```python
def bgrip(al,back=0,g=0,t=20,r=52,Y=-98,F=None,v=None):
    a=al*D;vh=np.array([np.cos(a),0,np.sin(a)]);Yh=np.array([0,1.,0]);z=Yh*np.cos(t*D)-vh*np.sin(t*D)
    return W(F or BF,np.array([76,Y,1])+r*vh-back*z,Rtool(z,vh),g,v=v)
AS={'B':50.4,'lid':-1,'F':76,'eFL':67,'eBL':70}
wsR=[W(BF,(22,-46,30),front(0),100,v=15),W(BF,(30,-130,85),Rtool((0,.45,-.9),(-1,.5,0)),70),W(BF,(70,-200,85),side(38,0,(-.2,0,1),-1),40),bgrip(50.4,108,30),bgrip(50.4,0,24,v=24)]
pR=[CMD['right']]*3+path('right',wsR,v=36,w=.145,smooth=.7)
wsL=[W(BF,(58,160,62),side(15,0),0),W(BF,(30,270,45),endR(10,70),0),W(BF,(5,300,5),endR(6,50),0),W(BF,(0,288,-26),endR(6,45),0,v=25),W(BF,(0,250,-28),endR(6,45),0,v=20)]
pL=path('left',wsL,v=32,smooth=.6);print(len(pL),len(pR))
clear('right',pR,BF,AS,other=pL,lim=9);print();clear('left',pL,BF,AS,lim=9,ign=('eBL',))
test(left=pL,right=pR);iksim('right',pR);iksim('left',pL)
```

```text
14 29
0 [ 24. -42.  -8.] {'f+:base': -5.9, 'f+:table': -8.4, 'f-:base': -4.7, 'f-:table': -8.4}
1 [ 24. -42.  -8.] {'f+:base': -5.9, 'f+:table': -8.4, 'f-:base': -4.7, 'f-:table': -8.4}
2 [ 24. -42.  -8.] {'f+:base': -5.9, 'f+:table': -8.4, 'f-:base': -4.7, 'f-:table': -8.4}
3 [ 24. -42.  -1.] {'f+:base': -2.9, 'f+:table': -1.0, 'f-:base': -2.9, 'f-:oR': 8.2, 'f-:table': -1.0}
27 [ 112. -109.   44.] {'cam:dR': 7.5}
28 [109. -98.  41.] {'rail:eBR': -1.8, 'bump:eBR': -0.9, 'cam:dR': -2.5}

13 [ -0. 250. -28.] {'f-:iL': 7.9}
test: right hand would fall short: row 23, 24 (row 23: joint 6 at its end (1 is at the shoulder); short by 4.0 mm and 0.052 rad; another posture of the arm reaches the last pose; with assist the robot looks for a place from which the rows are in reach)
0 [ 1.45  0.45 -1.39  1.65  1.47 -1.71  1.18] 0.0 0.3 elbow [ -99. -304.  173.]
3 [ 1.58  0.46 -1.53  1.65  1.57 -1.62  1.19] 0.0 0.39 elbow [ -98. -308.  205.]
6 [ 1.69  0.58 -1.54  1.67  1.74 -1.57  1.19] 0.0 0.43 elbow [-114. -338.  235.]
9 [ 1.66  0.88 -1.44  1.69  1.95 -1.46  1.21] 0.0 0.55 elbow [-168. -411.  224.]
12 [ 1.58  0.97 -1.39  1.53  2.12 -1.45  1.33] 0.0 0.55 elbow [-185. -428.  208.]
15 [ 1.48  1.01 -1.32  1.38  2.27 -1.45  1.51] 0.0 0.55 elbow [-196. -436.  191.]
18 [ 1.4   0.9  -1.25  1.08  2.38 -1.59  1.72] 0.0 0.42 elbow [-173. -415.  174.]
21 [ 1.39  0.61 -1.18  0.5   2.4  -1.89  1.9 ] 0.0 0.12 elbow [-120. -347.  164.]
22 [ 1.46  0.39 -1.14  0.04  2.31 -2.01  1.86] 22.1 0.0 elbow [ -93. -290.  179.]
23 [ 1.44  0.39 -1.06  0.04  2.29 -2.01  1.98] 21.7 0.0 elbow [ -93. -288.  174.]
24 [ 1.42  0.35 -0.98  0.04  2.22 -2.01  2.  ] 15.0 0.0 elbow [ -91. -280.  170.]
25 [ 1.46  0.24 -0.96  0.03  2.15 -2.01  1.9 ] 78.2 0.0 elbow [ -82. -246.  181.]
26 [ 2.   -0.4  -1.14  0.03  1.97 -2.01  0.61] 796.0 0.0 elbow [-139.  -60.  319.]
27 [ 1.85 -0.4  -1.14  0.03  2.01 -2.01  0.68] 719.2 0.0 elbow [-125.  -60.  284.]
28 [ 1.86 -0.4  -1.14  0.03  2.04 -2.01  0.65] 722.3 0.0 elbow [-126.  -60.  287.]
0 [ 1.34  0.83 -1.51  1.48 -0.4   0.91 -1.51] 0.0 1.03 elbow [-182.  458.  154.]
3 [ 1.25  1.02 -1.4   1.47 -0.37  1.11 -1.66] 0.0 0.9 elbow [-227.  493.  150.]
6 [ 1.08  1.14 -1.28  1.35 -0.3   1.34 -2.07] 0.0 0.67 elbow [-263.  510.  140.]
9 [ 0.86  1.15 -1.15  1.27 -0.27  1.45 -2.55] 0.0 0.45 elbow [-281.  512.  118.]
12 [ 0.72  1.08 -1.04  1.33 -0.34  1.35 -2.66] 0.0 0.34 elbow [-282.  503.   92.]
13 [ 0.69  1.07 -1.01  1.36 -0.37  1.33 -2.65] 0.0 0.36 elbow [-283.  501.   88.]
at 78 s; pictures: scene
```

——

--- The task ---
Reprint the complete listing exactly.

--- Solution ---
```python
def bgrip(al,back=0,g=0,t=20,r=52,Y=-98,F=None,v=None):
    a=al*D;vh=np.array([np.cos(a),0,np.sin(a)]);Yh=np.array([0,1.,0]);z=Yh*np.cos(t*D)-vh*np.sin(t*D)
    return W(F or BF,np.array([76,Y,1])+r*vh-back*z,Rtool(z,vh),g,v=v)
AS={'B':50.4,'lid':-1,'F':76,'eFL':67,'eBL':70}
wsR=[W(BF,(22,-46,30),front(0),100,v=15),W(BF,(30,-130,85),Rtool((0,.45,-.9),(-1,.5,0)),70),W(BF,(70,-200,85),side(38,0,(-.2,0,1),-1),40),bgrip(50.4,108,30),bgrip(50.4,0,24,v=24)]
pR=[CMD['right']]*3+path('right',wsR,v=36,w=.145,smooth=.7)
wsL=[W(BF,(58,160,62),side(15,0),0),W(BF,(30,270,45),endR(10,70),0),W(BF,(5,300,5),endR(6,50),0),W(BF,(0,288,-26),endR(6,45),0,v=25),W(BF,(0,250,-28),endR(6,45),0,v=20)]
pL=path('left',wsL,v=32,smooth=.6);print(len(pL),len(pR))
clear('right',pR,BF,AS,other=pL,lim=9);print();clear('left',pL,BF,AS,lim=9,ign=('eBL',))
test(left=pL,right=pR);iksim('right',pR);iksim('left',pL)
```

```text
14 29
0 [ 24. -42.  -8.] {'f+:base': -5.9, 'f+:table': -8.4, 'f-:base': -4.7, 'f-:table': -8.4}
1 [ 24. -42.  -8.] {'f+:base': -5.9, 'f+:table': -8.4, 'f-:base': -4.7, 'f-:table': -8.4}
2 [ 24. -42.  -8.] {'f+:base': -5.9, 'f+:table': -8.4, 'f-:base': -4.7, 'f-:table': -8.4}
3 [ 24. -42.  -1.] {'f+:base': -2.9, 'f+:table': -1.0, 'f-:base': -2.9, 'f-:oR': 8.2, 'f-:table': -1.0}
27 [ 112. -109.   44.] {'cam:dR': 7.5}
28 [109. -98.  41.] {'rail:eBR': -1.8, 'bump:eBR': -0.9, 'cam:dR': -2.5}

13 [ -0. 250. -28.] {'f-:iL': 7.9}
test: right hand would fall short: row 23, 24 (row 23: joint 6 at its end (1 is at the shoulder); short by 4.0 mm and 0.052 rad; another posture of the arm reaches the last pose; with assist the robot looks for a place from which the rows are in reach)
0 [ 1.45  0.45 -1.39  1.65  1.47 -1.71  1.18] 0.0 0.3 elbow [ -99. -304.  173.]
3 [ 1.58  0.46 -1.53  1.65  1.57 -1.62  1.19] 0.0 0.39 elbow [ -98. -308.  205.]
6 [ 1.69  0.58 -1.54  1.67  1.74 -1.57  1.19] 0.0 0.43 elbow [-114. -338.  235.]
9 [ 1.66  0.88 -1.44  1.69  1.95 -1.46  1.21] 0.0 0.55 elbow [-168. -411.  224.]
12 [ 1.58  0.97 -1.39  1.53  2.12 -1.45  1.33] 0.0 0.55 elbow [-185. -428.  208.]
15 [ 1.48  1.01 -1.32  1.38  2.27 -1.45  1.51] 0.0 0.55 elbow [-196. -436.  191.]
18 [ 1.4   0.9  -1.25  1.08  2.38 -1.59  1.72] 0.0 0.42 elbow [-173. -415.  174.]
21 [ 1.39  0.61 -1.18  0.5   2.4  -1.89  1.9 ] 0.0 0.12 elbow [-120. -347.  164.]
22 [ 1.46  0.39 -1.14  0.04  2.31 -2.01  1.86] 22.1 0.0 elbow [ -93. -290.  179.]
23 [ 1.44  0.39 -1.06  0.04  2.29 -2.01  1.98] 21.7 0.0 elbow [ -93. -288.  174.]
24 [ 1.42  0.35 -0.98  0.04  2.22 -2.01  2.  ] 15.0 0.0 elbow [ -91. -280.  170.]
25 [ 1.46  0.24 -0.96  0.03  2.15 -2.01  1.9 ] 78.2 0.0 elbow [ -82. -246.  181.]
26 [ 2.   -0.4  -1.14  0.03  1.97 -2.01  0.61] 796.0 0.0 elbow [-139.  -60.  319.]
27 [ 1.85 -0.4  -1.14  0.03  2.01 -2.01  0.68] 719.2 0.0 elbow [-125.  -60.  284.]
28 [ 1.86 -0.4  -1.14  0.03  2.04 -2.01  0.65] 722.3 0.0 elbow [-126.  -60.  287.]
0 [ 1.34  0.83 -1.51  1.48 -0.4   0.91 -1.51] 0.0 1.03 elbow [-182.  458.  154.]
3 [ 1.25  1.02 -1.4   1.47 -0.37  1.11 -1.66] 0.0 0.9 elbow [-227.  493.  150.]
6 [ 1.08  1.14 -1.28  1.35 -0.3   1.34 -2.07] 0.0 0.67 elbow [-263.  510.  140.]
9 [ 0.86  1.15 -1.15  1.27 -0.27  1.45 -2.55] 0.0 0.45 elbow [-281.  512.  118.]
12 [ 0.72  1.08 -1.04  1.33 -0.34  1.35 -2.66] 0.0 0.34 elbow [-282.  503.   92.]
13 [ 0.69  1.07 -1.01  1.36 -0.37  1.33 -2.65] 0.0 0.36 elbow [-283.  501.   88.]
at 78 s; pictures: scene
```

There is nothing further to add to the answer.